Quite some time ago, I reported that I was sure there were Mountain Lions in Tennessee.
Within a few weeks, the Tennessee Wildlife Resource Agency had a couple confirmed sightings.
I said, they follow the river systems eastward and I still believe that.
In addition, I said, we probably had a population in the eastern mountains. I still hold with that.
Recently, one was reported to have been seen in the Mt. Juliet area.
And another report from Sumner County just came in.
Maybe the same animal? Possible, just as it is possible we will have or have had a bear wandering around the Wilson County area.
No reason we wouldn't.
What, if any, is the threat to humans?
The answer is, almost none. I say almost because if you do some wrong things, it can get dicey.
Neither bears nor mountain lions are particularly prone to attack a human. There are some exceptions.
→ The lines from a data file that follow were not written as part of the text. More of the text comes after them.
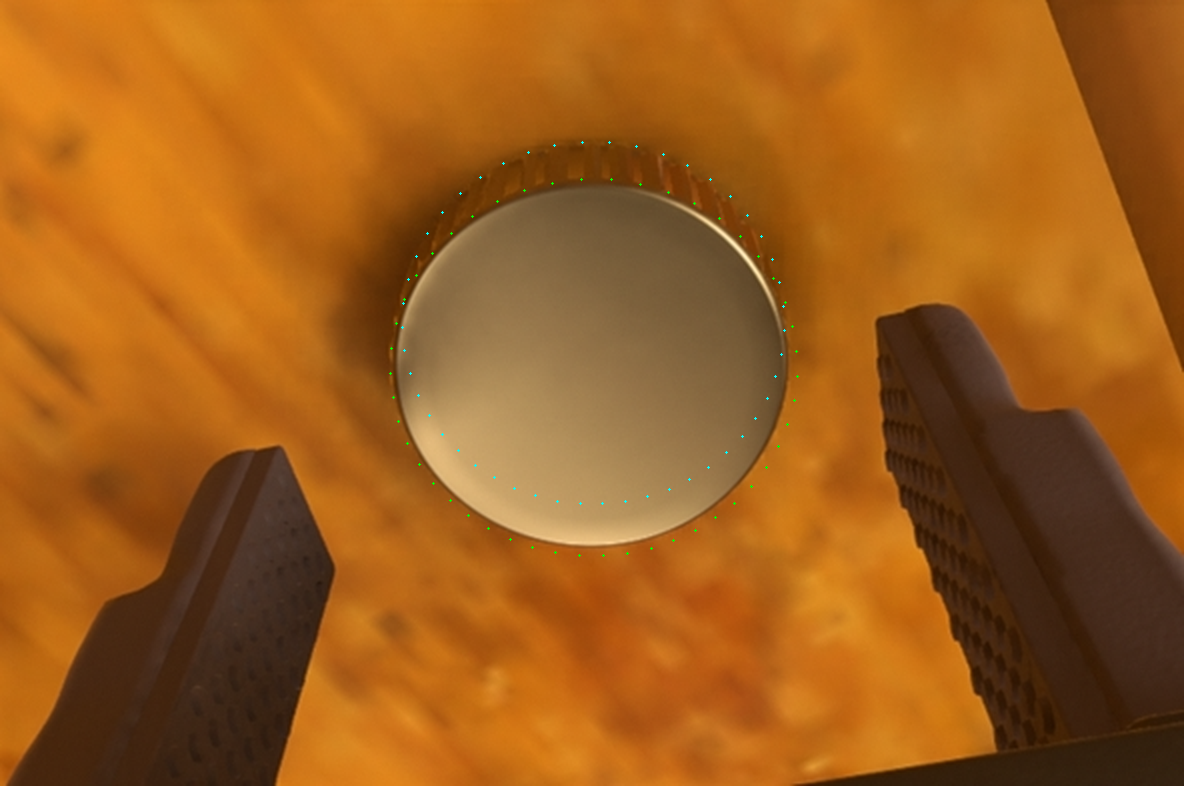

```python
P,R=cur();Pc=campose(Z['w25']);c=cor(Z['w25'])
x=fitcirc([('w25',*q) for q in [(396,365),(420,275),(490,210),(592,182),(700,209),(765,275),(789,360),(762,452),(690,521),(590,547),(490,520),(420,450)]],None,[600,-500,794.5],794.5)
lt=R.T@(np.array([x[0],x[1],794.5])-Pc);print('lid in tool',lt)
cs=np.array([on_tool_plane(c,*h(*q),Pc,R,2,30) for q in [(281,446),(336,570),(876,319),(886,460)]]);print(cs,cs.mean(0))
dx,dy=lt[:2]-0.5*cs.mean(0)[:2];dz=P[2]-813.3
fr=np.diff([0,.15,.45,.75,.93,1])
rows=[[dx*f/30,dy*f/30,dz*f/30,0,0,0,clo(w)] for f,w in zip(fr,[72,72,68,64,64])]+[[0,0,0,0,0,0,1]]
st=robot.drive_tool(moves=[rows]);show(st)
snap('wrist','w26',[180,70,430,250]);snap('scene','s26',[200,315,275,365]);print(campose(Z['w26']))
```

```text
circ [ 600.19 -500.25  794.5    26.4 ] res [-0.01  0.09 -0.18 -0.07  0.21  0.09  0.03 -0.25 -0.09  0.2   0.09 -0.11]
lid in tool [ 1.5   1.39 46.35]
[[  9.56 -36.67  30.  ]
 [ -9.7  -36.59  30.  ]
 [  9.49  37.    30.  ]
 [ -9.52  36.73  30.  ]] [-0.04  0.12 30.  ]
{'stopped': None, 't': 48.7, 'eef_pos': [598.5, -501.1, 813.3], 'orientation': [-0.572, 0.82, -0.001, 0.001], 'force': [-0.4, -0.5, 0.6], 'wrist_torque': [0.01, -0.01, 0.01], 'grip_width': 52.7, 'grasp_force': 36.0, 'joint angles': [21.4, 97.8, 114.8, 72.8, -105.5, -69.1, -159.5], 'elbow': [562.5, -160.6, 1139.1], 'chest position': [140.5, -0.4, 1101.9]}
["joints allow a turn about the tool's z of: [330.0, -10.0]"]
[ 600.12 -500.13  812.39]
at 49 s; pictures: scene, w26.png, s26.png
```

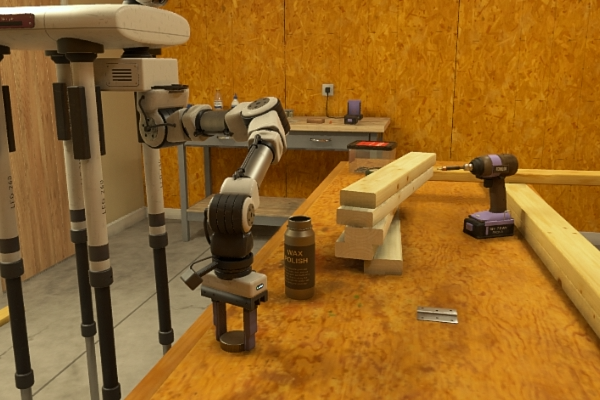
An old animal, one whose teeth are about gone, is looking for an easy meal. They can become dependent upon human garbage and livestock.
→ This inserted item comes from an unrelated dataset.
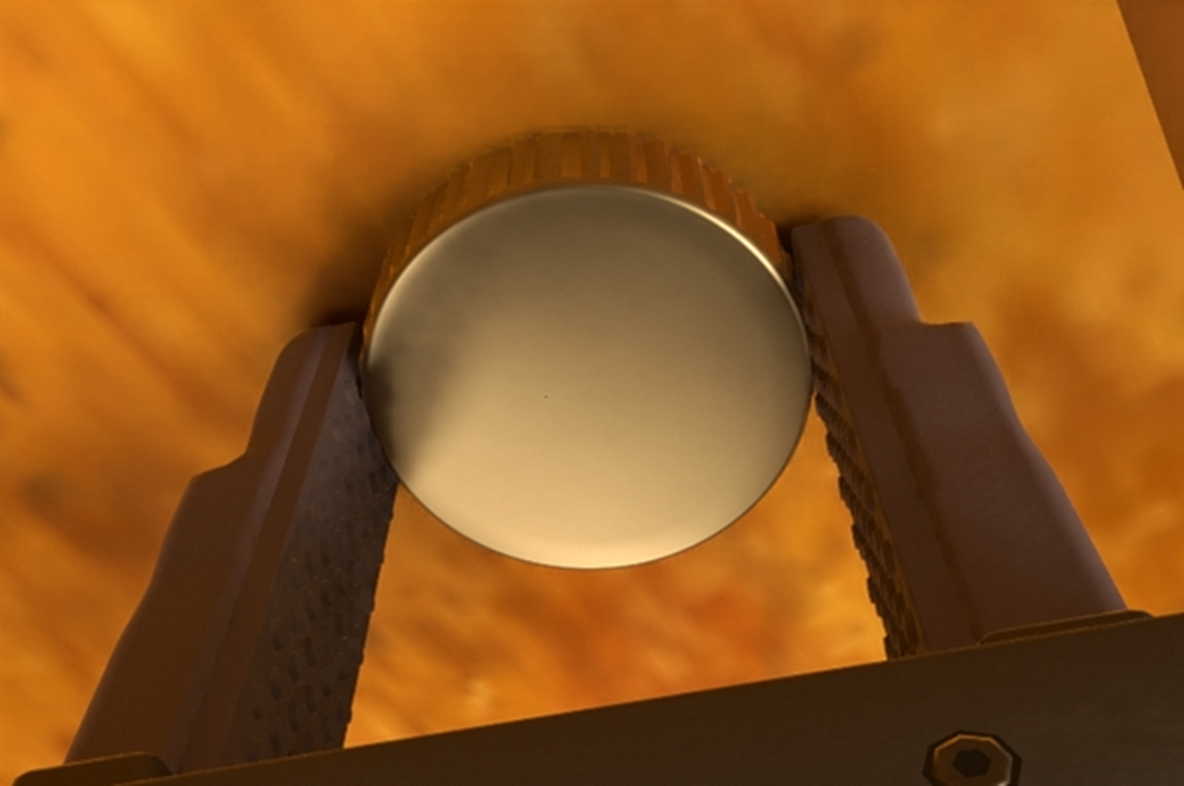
That brings them in close proximity to humans and that increases the risk.
When a human encounters a bear or mountain lion, the single worst thing you can do is run.
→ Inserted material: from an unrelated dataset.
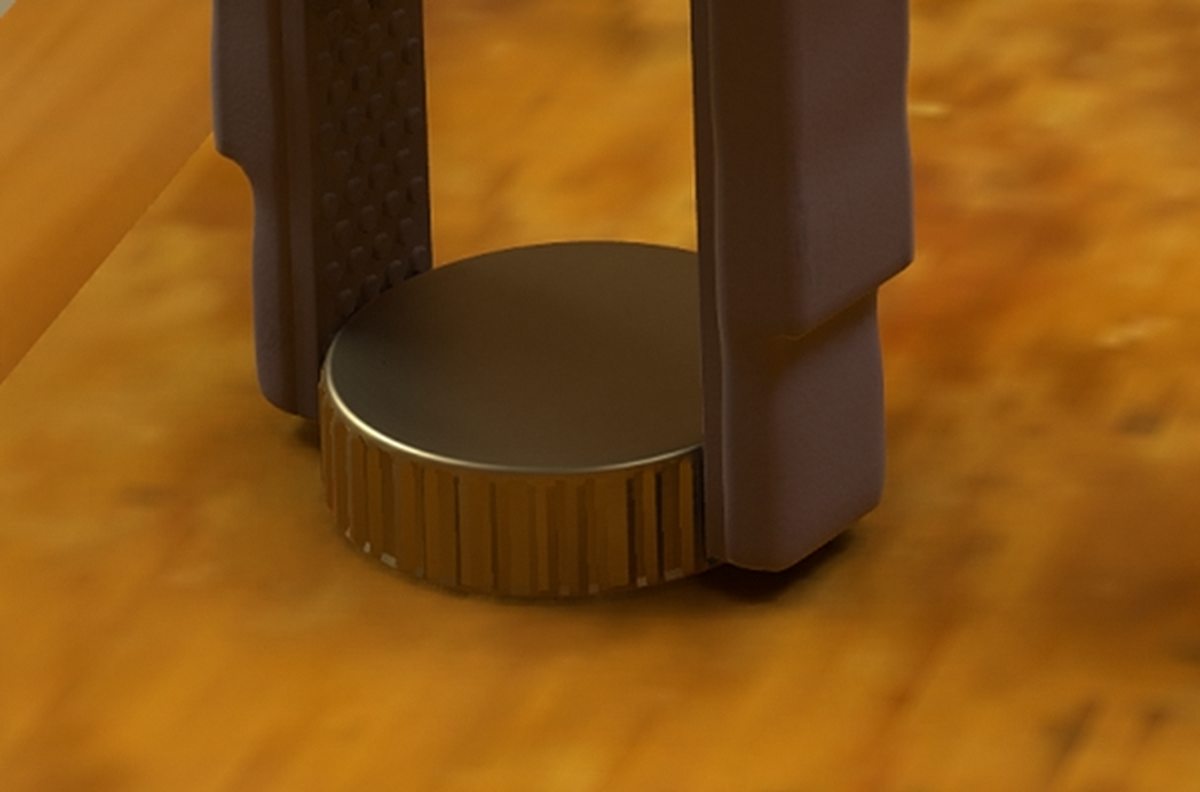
A running human immediately becomes prey and you are not going to outrun either one.
Do not turn your back. Pick up anything you can find to use as a weapon and do not play dead.
Try to appear larger than you are and do not start screaming.
If you happen to be armed and decide to shoot one, you had better make darn sure you can prove self-defense.
It is illegal to shoot one unless in self-defense or defense of a domestic animal.
But rest assured, the risk of encountering either one, is next to zero in Wilson County.
Now, whenever there is a reported sighting of a cougar-panther-mountain lion-whatever you want to call them, it can't be long until someone starts reporting seeing a black one.
Each year, there are hundreds of such reports. Recently there was a rash of these reports from Louisiana. You never see a valid picture of one. Here is why.
Black panthers do not exist in North America. Never have. Can't.
The "Black Panther", are a melanistic phase of either a leopard or a jaguar or, more rarely, a bobcat.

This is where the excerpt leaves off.